In Masaya: “We can do no more”
“Massiel”, a doctor at the “Dr. Humberto Alvarado” hospital of Masaya, lamented the disease’s spread among her colleagues and their defenselessness facing the pandemic, which generates doubt about whether they should continue to work there, or leave the public health system.
“We have a number of colleagues whose family members, or they themselves, are ill. We’re in bad shape, very bad shape. What are we going to do? We can do no more. It’s our health and our family’s health, or the health of the rest. We just can’t,” the doctor bemoaned.
This Masaya hospital has set aside “a Covid area” with at least 40 beds, which are filled to overflowing, according to a medical source in the city. In addition, there are Intensive Care Unit beds destined for patients with this disease. Those, too are “occupied”.
Government praise, but no policies
Nicaraguan president Daniel Ortega and his wife and Vice President Rosario Murillo have had the highest praise for the country’s health personnel, and in their public appearances they’ve repeated that they’re waging a battle against the pandemic. However, the government has done little or nothing to prepare or to protect them against Covid-19 contagion. Proof of this is the hundred or so doctors, nurses, nurse’s aides, stretcher bearers and cleaning personnel who have come down with the novel Coronavirus.
In his last speech to the nation this past May 18, Ortega emphasized: “on the frontlines of this battle [are] that army of doctors and nurses, health workers that every day… are caring for patients.”
The first lady has used similar terms: “We celebrate with admiration and respect the heroic labor of our nurses, who combat with us on the frontlines of battle, with hope and faith in God, to reach more triumphs for families and the Nicaraguan people, in these times of defense of life, health and strength.” These words were spoken by Murillo on the International Nurses’ Day last May 12.
The official discourse contrasts with the realities felt by the health personnel, such as the case of Dr. Manuel (not his real name) who works in Chinandega’s Hospital Espana. “We’re exposed to risk by the lethargy, the lack of prevention we were subjected to [by hospital authorities], and they continue doing so by not taking [safety] measures.

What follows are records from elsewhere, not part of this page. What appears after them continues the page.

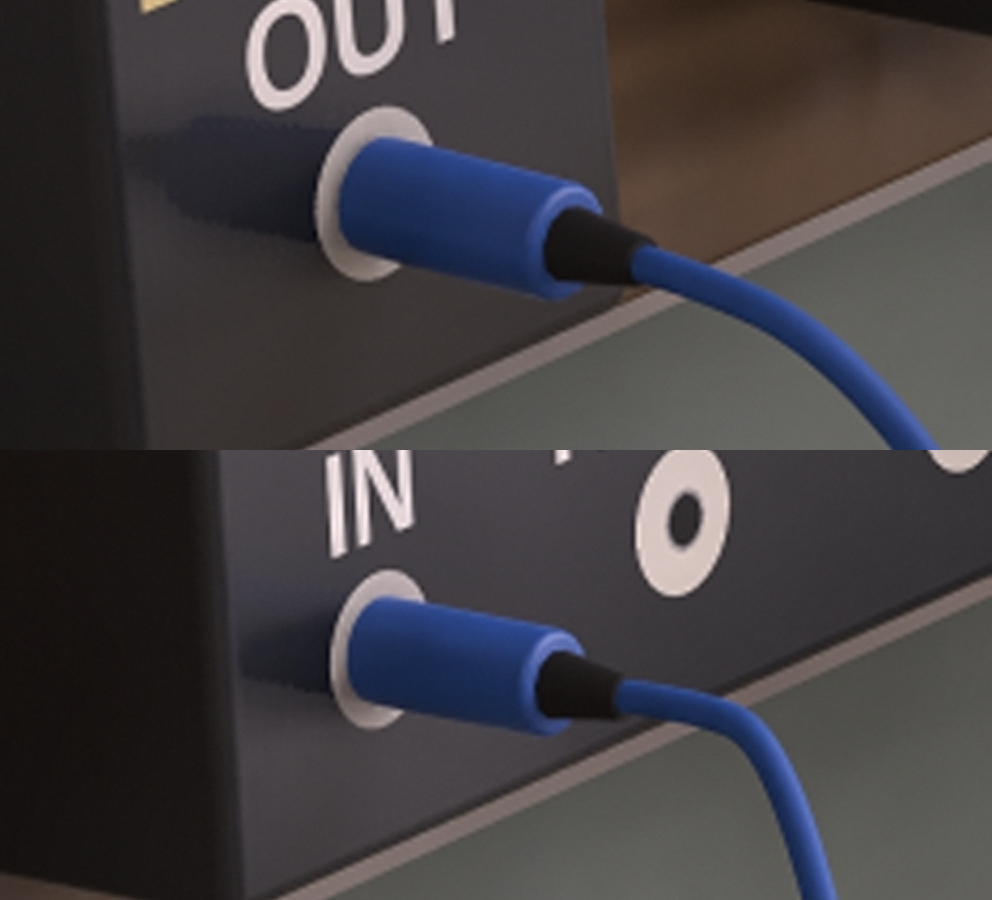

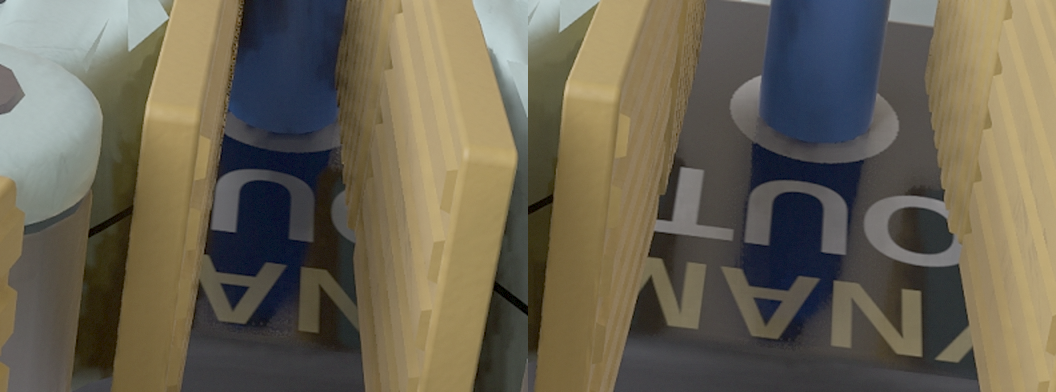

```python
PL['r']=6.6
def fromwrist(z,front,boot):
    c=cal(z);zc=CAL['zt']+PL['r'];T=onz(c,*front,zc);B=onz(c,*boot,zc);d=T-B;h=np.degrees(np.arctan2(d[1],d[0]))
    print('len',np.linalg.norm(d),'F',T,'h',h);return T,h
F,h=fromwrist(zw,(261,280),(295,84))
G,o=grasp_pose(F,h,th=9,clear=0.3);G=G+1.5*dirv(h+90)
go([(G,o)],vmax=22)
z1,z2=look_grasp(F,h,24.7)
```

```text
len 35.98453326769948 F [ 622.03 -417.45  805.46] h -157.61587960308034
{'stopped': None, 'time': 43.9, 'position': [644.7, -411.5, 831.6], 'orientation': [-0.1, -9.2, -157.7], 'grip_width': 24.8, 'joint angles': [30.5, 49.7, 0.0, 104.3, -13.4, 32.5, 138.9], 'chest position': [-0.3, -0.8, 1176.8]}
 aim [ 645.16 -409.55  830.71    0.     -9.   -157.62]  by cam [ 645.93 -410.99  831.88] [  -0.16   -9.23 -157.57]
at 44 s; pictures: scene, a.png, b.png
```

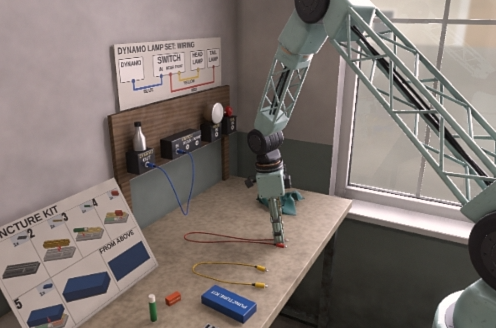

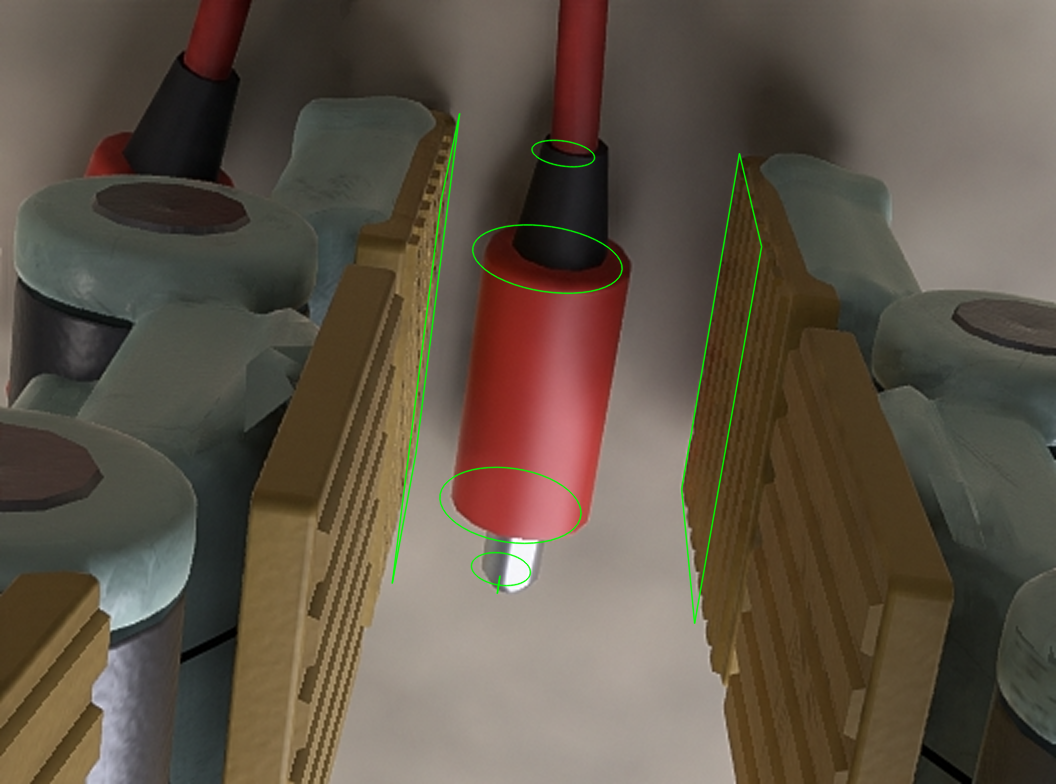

To the few of us who are left, instead of protecting us, they’re sending us to the slaughterhouse as cannon fodder,” he stated bluntly.
Demanding personal protective measures
The Nicaraguan Medical Association, an independent group of doctors and affiliated personnel believe that about a hundred health workers have been infected with the Covid-19 virus. That number includes those who have recovered and those still sick with the disease.
Given this situation, more than 700 Nicaraguan doctors signed a pronouncement demanding that the government “supply personal protective equipment to the health personnel who are on the front lines of attention.”
The document highlights the fact that “protecting the lives of at-risk personnel is urgent”. This is the second pronouncement signed by the independent doctors and published to demand action from the Ortega regime.
The rate of contagion among health personnel “has lessened their capacity to attend to the population and has led to the early exhaustion of said resources. Many workers have found themselves forced to abandon their noble labor due to lack of appropriate conditions and in order to not continues exposing themselves to the risk of infection from the virus,” according to the pronouncement.
The statement also criticized the fact that “some of the doctors who signed the previous pronouncement have received indirect threats of being fired in some of the public institutions and via social media,” and demanded “an end to the persecution and harassment of the health professionals, while we ratify our commitment to accompany and offer our best effort to preserve the health of the Nicaraguan people.”